В комнате повисает густая, тяжёлая тишина. Я отворачиваюсь от него, от них, и рассматриваю комнату, пытаясь отгородиться хотя бы воздухом, но чувствую он не просто смотрит, а прожигает меня взглядом.
И вдруг дверь открывается. В гостиную входит Тимур. Его шаги уверенные, голос спокойный, но в нём чувствуется жёсткость:
— Поговорили? — он кивает Изольде и Марике, которые настороженно смотрят на него. — Добрый вечер, девушки.
Сёстры почти хором отвечают «здравствуйте» и замолкают, словно понимая, что сейчас разговор не для них.
— Эрик, — Тимур переводит взгляд на него. — ты объяснил серьезность ситуации? Если да, нам нужно поговорить. Наедине.
Эрик нехотя отрывается от меня, ещё мгновение его взгляд держит мой, словно он боится, что я исчезну, стоит ему отвернуться. Потом бросает коротко:
— Подожди здесь.
Встает и идёт вслед за Тимуром.
Я остаюсь одна с девочками, но не чувствую себя в безопасности. В груди гулко стучит сердце, внутри всё ещё звучат его слова: «ты связана со мной больше, чем сама готова признать».

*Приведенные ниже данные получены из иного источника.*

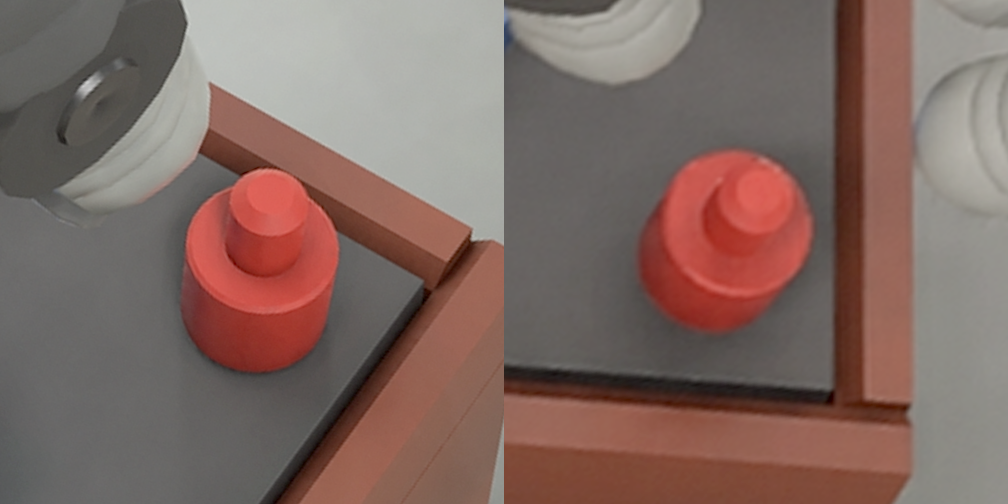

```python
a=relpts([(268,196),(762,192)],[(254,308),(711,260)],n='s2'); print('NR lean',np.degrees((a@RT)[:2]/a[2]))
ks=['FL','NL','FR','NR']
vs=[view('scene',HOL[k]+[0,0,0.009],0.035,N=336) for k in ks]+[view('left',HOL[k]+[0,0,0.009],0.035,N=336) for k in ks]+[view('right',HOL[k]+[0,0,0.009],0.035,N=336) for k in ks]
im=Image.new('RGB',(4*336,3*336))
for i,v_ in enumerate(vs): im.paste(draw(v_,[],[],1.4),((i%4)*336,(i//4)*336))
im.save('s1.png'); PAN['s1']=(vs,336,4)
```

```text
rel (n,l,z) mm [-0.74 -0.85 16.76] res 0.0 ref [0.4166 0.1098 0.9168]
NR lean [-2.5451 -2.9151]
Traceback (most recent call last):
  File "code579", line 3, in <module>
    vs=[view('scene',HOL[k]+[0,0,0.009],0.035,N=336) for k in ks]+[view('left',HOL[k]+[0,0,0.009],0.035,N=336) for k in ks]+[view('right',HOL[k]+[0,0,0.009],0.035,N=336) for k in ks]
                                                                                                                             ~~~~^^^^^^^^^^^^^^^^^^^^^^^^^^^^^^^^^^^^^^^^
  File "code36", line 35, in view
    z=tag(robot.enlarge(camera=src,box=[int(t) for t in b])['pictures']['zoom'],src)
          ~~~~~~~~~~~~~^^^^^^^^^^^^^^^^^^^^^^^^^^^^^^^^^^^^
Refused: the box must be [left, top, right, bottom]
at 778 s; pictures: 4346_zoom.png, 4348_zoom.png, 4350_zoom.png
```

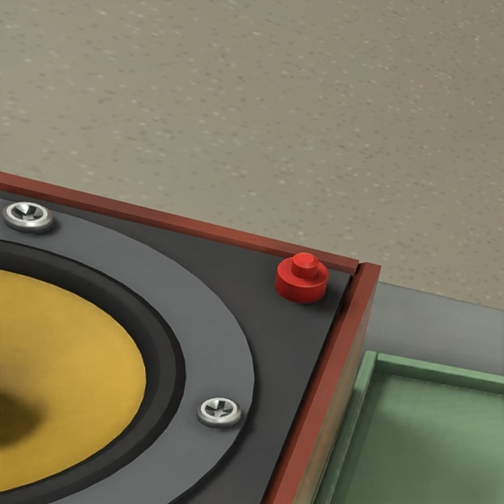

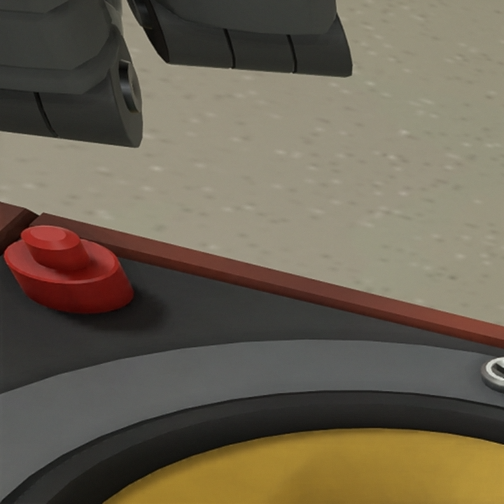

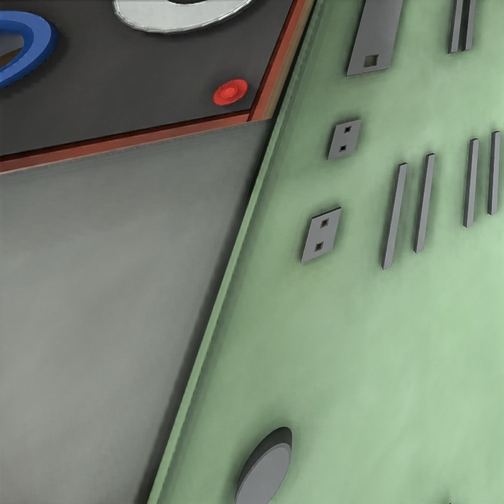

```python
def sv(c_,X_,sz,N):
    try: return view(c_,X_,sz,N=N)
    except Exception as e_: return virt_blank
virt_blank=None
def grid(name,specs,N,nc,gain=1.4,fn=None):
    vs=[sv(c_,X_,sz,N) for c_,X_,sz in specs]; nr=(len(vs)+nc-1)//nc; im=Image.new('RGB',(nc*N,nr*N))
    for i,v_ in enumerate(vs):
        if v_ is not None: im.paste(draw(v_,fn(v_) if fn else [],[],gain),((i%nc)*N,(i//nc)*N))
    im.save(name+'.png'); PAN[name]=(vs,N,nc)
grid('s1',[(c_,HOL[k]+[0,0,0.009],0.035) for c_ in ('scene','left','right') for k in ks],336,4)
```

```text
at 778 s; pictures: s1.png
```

И от этого становится страшнее, чем от любых угроз снаружи.
Как только дверь за мужчинами закрывается Изольда первой нарушает тишину:
— Агата… я понимаю, что у тебя к нам много претензий. Мы были… — она делает паузу, словно подбирая слова, — не самыми приятными девчонками.

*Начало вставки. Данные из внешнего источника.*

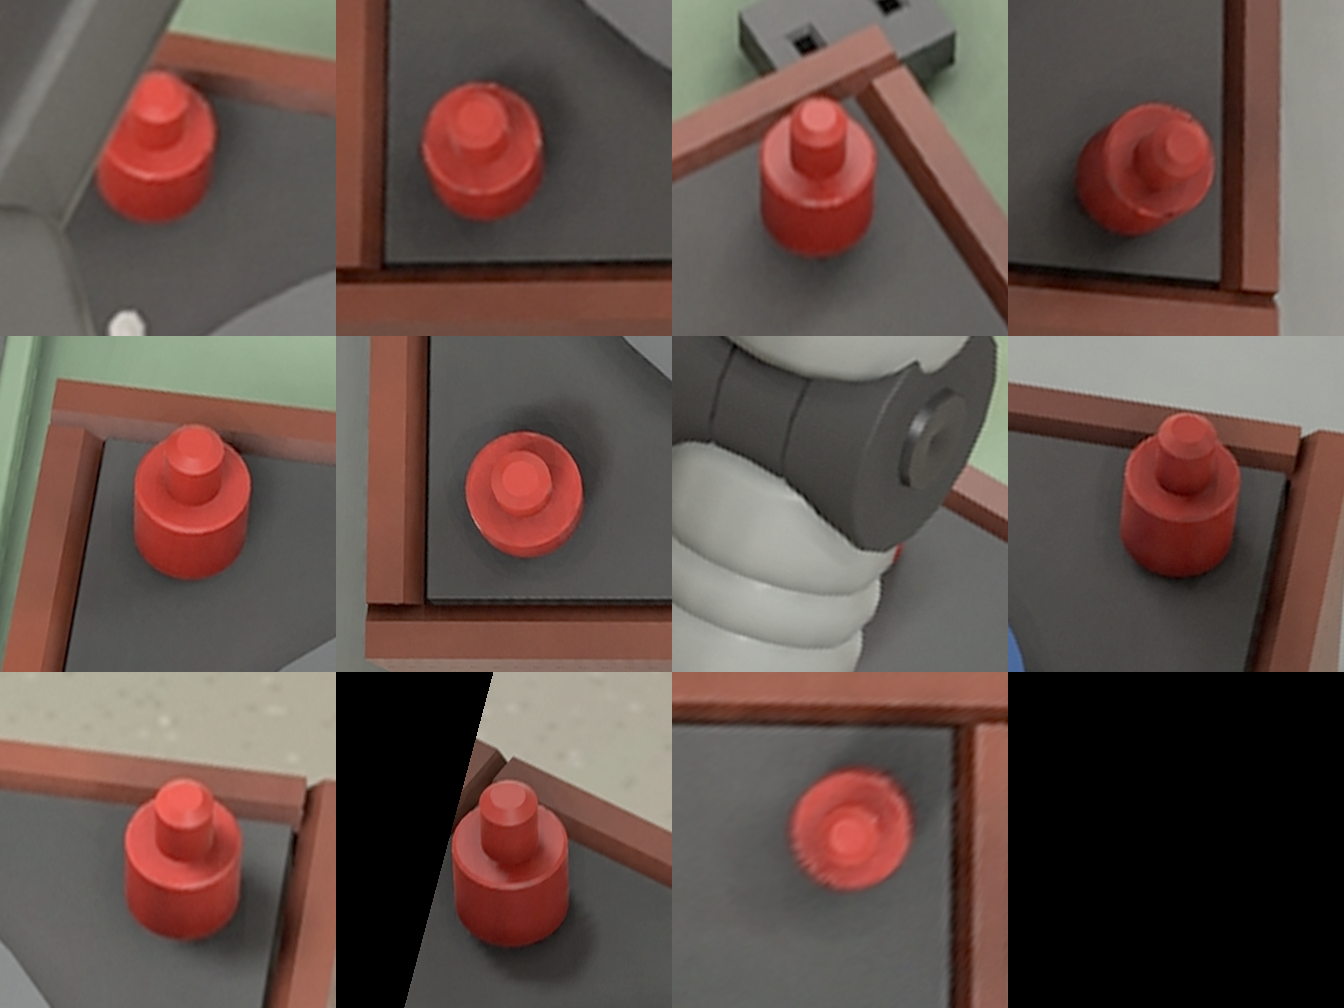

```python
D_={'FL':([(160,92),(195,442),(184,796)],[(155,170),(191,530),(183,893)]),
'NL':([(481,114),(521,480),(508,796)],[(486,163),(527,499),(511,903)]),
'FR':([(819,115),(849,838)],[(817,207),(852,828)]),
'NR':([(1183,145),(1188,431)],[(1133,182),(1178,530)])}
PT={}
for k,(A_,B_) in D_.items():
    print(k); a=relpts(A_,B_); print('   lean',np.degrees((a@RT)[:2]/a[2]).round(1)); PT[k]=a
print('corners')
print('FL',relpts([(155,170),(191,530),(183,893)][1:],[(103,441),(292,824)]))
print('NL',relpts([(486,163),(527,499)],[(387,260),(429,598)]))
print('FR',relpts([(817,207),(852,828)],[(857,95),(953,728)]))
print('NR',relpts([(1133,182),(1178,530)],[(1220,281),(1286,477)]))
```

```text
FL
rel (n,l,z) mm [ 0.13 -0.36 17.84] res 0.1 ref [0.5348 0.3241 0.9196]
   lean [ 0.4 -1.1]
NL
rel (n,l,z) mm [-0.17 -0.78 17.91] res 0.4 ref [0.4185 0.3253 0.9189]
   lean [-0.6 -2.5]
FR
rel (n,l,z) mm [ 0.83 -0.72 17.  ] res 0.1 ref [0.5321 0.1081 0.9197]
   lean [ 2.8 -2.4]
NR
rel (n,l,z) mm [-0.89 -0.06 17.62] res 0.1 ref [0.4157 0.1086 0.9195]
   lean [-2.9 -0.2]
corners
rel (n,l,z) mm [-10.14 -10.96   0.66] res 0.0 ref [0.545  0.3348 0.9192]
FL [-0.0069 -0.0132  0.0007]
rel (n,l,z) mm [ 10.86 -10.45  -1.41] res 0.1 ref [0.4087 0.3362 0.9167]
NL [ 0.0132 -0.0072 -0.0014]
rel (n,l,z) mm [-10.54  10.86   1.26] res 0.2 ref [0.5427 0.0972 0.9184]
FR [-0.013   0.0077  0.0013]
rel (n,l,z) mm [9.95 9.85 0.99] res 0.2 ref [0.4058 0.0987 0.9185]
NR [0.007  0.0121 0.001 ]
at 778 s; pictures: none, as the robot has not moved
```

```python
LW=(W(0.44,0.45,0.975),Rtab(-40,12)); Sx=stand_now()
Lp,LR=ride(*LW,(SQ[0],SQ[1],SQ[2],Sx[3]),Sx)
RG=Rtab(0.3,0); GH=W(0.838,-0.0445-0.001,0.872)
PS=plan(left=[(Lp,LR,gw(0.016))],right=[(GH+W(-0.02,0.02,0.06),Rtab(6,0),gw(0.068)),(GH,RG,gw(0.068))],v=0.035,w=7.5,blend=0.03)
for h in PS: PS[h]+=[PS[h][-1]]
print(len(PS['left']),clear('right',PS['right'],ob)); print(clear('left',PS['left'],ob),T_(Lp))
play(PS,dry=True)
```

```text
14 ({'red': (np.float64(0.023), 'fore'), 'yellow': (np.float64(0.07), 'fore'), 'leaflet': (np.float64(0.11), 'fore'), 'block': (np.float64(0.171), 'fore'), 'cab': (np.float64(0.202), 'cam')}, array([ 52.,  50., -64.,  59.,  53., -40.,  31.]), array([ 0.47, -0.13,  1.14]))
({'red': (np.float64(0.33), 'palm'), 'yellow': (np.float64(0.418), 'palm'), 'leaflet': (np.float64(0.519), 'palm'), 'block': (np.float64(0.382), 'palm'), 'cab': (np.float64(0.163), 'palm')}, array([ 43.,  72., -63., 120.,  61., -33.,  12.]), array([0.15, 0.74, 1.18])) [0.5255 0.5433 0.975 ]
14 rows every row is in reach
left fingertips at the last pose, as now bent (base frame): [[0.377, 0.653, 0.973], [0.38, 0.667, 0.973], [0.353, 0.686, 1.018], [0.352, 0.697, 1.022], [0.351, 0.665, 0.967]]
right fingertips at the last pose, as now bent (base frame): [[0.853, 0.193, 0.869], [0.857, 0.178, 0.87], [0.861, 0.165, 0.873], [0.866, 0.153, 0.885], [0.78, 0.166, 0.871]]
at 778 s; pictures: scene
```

Наверное, я посмотрела на нее весьма скептически, потому что это уж очень мягкое формулирование их поведения в детстве.
— Весьма неприятными, невыносимыми девочками, да, — признает она в итоге правду, — Но мы изменились. Жизнь нас изменила. Мы много говорили с Марикой на эту тему, и обе признали, что были неправы. Мама нами управляла. И объясняла как мы должны себя вести с тобой. Но теперь мы взрослые, и понимаем, что это было неправильно.
Я смотрю на неё и впервые замечаю: в её глазах нет ни издёвки, ни каприза. Там тревога. Чистая, настоящая.
Марика тоже смягчается. Её лицо, раньше напряжённое, становится неожиданно открытым:
— Если честно… мы тебя не полюбили сразу, — говорит она тихо, — потому что мама нам сказала, что ты плохая. Что ты не любишь нас и хочешь увезти Эрика от семьи.
Я чувствую, как у меня перехватывает дыхание. Да сколько можно! Почему мать Эрика каждый раз поражает меня своей подлостью? Сколько грязи ей ещё нужно вылить на меня, чтобы чувствовать себя лучше? И главное — как же легко ей удаётся влиять на детей.
— А что вас заставило изменить своё мнение? — спрашиваю, стараясь, чтобы голос звучал спокойно, но внутри всё кипит.
Марика вздыхает, словно готовилась давно произнести это вслух:
— Мама. — Она делает паузу и добавляет: — И Эрик. Его любовь к тебе.
Я удивлённо поднимаю глаза, а Марика продолжает, глядя прямо на меня, без стеснения:
— Он даже сейчас смотрит на тебя так… будто ты — единственная. А ведь сколько лет прошло. У обычного мужика давно бы всё перегорело, нашёл бы себе новую женщину. Но Эрик никого не подпускал. С тех пор, как ты ушла, он был сам по себе. И мы с Изольдой поняли: не мог он любить плохого человека так сильно.
Её голос дрожит, в нём странная смесь боли и нежности:
— Да и мама… она показала нам своё настоящее лицо. Мы для неё марионетки. Она готова использовать нас ради своих игр. Для неё деньги на первом месте, а мы — потом.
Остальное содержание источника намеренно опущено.